4 min read

God’s Love vs. Culture’s Love: Unmasking 3 Dangerous Lies

By Austin Fruits
September 12, 2025
Overview
  1. Lie #1: Love is Just a Feeling
  2. Lie #2: Love is a Transaction (Utility)
  3. Lie #3: Love is Selfish Desire
  4. The Truth: What the Bible Says God's Love Is

Our culture is lovesick. Partly because we are created to love, and partly because the modern understanding of love is greatly distorted. Our media is filled with stories that shape our expectations of what love should be, and it’s not always for the better. We hope for love, try it out, and are often left feeling empty and dissatisfied.

In Scripture, we read that God is love and loves perfectly, but what happens when that is read through the lens of modern culture? Culture distorts love in 3 core ways: equating love with feeling, utility, and desire. Each of these concepts fails to capture what love truly is and leaves us longing for more.

Lie #1: Love is Just a Feeling

Some of the most powerful feelings one can have are encompassed in the phrase “falling in love.” But with the power of those emotions comes culture’s desire to romanticize love and mistake the feeling of love for what love is. To say love is only a feeling is to treat it as a temporary emotional experience—butterflies in the stomach or a “happily ever after.”

The Destructive Consequence

We all know feelings fade. To base love on feelings leads to instability as emotions shift and waver. If love is just a feeling, what happens when attraction fades or when hardship strikes?
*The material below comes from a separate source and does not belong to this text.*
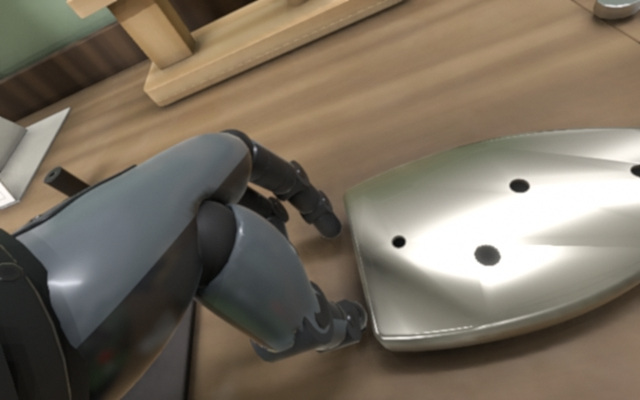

Does that mean we’ve simply “fallen out of love”? According to this understanding, when the spark dies, so does the relationship. This leads to instability, anxiety, and a restless pursuit of the next good feeling.
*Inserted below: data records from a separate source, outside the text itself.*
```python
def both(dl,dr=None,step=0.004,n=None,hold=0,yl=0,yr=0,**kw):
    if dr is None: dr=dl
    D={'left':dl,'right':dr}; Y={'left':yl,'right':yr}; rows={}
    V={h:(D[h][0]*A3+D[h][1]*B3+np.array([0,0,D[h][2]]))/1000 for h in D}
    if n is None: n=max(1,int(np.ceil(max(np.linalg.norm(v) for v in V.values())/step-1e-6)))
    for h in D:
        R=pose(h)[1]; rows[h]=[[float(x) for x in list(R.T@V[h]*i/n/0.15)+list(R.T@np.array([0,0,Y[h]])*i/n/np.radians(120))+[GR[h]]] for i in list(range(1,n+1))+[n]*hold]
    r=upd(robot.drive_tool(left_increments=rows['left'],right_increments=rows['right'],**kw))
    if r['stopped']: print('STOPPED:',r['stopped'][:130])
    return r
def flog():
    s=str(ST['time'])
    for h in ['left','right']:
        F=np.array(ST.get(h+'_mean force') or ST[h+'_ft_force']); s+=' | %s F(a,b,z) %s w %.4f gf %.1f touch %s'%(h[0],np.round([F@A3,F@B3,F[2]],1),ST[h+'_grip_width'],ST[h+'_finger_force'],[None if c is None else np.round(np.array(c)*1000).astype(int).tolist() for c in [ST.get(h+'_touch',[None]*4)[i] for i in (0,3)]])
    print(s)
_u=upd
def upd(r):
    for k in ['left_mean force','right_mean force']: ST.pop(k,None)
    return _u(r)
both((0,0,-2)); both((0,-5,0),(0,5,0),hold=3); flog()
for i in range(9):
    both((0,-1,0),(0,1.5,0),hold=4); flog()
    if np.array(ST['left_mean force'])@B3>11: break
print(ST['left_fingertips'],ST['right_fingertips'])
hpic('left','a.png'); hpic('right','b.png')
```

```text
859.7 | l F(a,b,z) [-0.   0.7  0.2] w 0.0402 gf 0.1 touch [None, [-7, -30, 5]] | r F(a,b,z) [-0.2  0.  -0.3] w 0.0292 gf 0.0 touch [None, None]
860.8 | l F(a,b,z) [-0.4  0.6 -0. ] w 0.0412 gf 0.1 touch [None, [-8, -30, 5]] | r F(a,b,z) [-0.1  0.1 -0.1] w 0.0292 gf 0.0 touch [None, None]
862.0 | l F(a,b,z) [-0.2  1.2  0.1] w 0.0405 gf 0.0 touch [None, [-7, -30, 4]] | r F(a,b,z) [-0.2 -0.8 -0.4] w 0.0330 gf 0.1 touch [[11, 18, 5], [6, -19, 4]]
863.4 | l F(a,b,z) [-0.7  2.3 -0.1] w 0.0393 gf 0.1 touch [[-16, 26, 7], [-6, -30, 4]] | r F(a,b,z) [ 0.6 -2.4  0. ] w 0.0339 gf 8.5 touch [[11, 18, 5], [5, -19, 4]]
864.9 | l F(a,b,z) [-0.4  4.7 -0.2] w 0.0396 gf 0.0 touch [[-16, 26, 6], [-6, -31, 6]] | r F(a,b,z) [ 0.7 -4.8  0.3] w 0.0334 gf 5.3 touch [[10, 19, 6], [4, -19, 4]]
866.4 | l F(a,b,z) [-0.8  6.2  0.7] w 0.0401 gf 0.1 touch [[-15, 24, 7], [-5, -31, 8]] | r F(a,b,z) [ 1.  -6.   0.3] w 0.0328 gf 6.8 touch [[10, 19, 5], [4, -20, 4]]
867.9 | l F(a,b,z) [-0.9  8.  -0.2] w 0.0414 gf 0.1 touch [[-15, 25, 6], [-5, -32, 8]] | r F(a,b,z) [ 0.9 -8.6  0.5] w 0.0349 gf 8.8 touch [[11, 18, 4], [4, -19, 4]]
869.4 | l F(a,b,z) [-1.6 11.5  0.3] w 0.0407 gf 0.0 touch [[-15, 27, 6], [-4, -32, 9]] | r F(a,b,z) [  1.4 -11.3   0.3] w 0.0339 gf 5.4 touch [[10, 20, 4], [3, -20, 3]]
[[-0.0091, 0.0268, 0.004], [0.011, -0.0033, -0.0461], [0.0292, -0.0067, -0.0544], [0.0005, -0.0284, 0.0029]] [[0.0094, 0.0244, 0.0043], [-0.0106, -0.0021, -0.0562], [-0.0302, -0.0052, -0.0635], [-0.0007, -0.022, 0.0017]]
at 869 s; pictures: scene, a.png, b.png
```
Lie #2: Love is a Transaction (Utility)

Love requires a choice, which is part of what makes it meaningful. An act of love displays the value of the one being chosen. But human beings are selfish, and sadly that choice is often manipulated for personal gain. Our consumer culture teaches us to view relationships as transactional. Love’s value only goes as far as its usefulness. This is witnessed when people hold love over someone’s head for manipulation or say, “I won’t love you unless…”.

The Destructive Consequence

This conditional, utilitarian love leads to fear, insecurity, and unhealthy performance-based acceptance. At its core, it reduces people to tools that only have instrumental value. We long to be loved for who we are, not what we can provide. This transactional approach feels more like captivity than freedom.
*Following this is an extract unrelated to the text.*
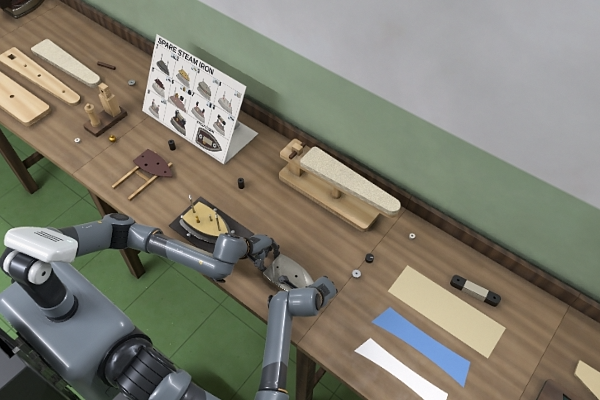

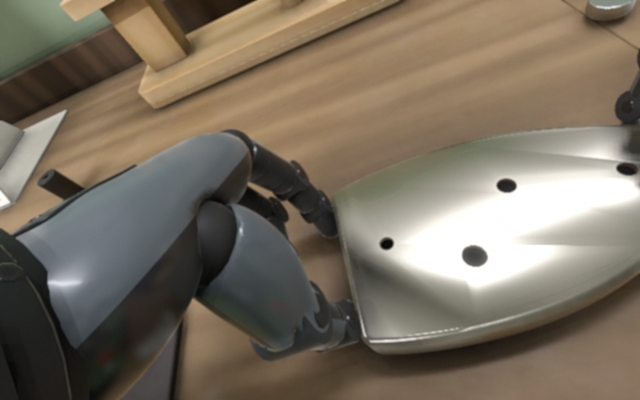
Lie #3: Love is Selfish Desire

Love partly consists of desire, but far too often, love is reduced only to desire. Our culture, hypersexualized by pornography and hookups, often equates lust with love. This is to say that love is simply the desire for something. If I desire it, if I want it, then I love it.

Another distortion is to say love equals affirmation—that the only loving response is to affirm whatever someone chooses to do. Yet love without truth can affirm someone right into their own destruction.

The Destructive Consequence

Love as mere desire consumes rather than gives. It objectifies people, and though temporary cravings may be satisfied, it leaves a profound emptiness behind. Deep down, we long for intimacy and faithfulness—not to be consumed.

The Truth: What the Bible Says God’s Love Is

So how does Scripture shatter these distortions? In 1 John 4:8 we read, “God is love.” This does not mean God has loving feelings; it means love is His very being and character.

  • God’s Love is Unchanging: Unlike feelings, God’s love is not fickle because His character does not change (Malachi 3:6).
  • God’s Love is a Choice: In Ephesians 1:4-5, we read that God chooses us. Romans 5:8 says that while we were still sinners, Christ died for us. His love is not a transaction dependent on our actions; it is freely given because we are inherently valuable as his creation.
  • God’s Love is Sacrificial: My dad taught me, “love is an act of my will for the betterment of someone else, regardless of the cost.” Jesus states in John 15:13 that “greater love has no one than this: to lay down one’s life for one’s friend.”

While culture’s distorted love produces fragile and fleeting relationships, God’s love is true, faithful, freeing, and forever. Love is not simply what you feel, use, or want—it’s who God is, best represented by the Son of God dying on a cross for you.